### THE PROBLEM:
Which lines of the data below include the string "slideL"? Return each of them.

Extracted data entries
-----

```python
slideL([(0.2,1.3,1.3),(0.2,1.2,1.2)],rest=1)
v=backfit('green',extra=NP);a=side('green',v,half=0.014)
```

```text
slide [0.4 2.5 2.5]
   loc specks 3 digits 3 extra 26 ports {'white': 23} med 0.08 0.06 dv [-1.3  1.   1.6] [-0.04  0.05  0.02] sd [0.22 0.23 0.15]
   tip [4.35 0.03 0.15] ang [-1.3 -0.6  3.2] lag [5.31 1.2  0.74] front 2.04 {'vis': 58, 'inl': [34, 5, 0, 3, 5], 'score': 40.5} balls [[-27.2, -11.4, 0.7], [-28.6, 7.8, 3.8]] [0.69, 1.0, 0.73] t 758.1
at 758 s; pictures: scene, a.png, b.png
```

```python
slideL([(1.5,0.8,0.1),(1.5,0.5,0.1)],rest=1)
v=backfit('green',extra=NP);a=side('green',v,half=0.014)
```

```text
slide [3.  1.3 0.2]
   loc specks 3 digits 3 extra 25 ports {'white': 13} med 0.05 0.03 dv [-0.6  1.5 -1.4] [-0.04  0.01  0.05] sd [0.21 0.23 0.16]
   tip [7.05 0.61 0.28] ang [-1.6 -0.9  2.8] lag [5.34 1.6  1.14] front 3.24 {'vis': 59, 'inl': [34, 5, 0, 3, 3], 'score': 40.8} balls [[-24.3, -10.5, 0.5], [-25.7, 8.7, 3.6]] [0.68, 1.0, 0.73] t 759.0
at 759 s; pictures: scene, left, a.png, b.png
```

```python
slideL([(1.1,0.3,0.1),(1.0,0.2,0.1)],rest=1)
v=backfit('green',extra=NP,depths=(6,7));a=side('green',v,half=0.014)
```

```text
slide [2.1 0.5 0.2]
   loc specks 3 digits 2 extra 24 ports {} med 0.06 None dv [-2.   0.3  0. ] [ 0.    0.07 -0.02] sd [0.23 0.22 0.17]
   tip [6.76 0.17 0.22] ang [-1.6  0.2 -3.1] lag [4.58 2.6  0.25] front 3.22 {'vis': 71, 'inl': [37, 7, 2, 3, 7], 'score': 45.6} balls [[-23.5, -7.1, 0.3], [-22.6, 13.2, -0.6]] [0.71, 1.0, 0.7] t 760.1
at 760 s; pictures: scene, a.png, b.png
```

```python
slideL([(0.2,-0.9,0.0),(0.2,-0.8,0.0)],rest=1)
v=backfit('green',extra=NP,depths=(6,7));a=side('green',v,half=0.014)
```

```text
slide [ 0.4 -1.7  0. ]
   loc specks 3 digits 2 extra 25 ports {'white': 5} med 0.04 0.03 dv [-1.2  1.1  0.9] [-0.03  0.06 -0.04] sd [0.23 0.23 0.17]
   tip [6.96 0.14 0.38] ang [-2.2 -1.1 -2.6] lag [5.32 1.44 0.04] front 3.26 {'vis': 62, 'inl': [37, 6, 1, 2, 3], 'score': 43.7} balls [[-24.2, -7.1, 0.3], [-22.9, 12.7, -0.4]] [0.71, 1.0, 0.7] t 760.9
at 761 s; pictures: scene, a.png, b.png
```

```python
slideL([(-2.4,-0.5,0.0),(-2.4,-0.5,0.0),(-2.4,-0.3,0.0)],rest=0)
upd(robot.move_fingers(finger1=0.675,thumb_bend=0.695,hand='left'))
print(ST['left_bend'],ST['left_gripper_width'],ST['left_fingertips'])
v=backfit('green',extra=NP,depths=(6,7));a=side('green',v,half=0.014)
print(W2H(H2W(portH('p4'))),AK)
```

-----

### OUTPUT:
slideL([(0.2,1.3,1.3),(0.2,1.2,1.2)],rest=1)
slideL([(1.5,0.8,0.1),(1.5,0.5,0.1)],rest=1)
slideL([(1.1,0.3,0.1),(1.0,0.2,0.1)],rest=1)
slideL([(0.2,-0.9,0.0),(0.2,-0.8,0.0)],rest=1)
slideL([(-2.4,-0.5,0.0),(-2.4,-0.5,0.0),(-2.4,-0.3,0.0)],rest=0)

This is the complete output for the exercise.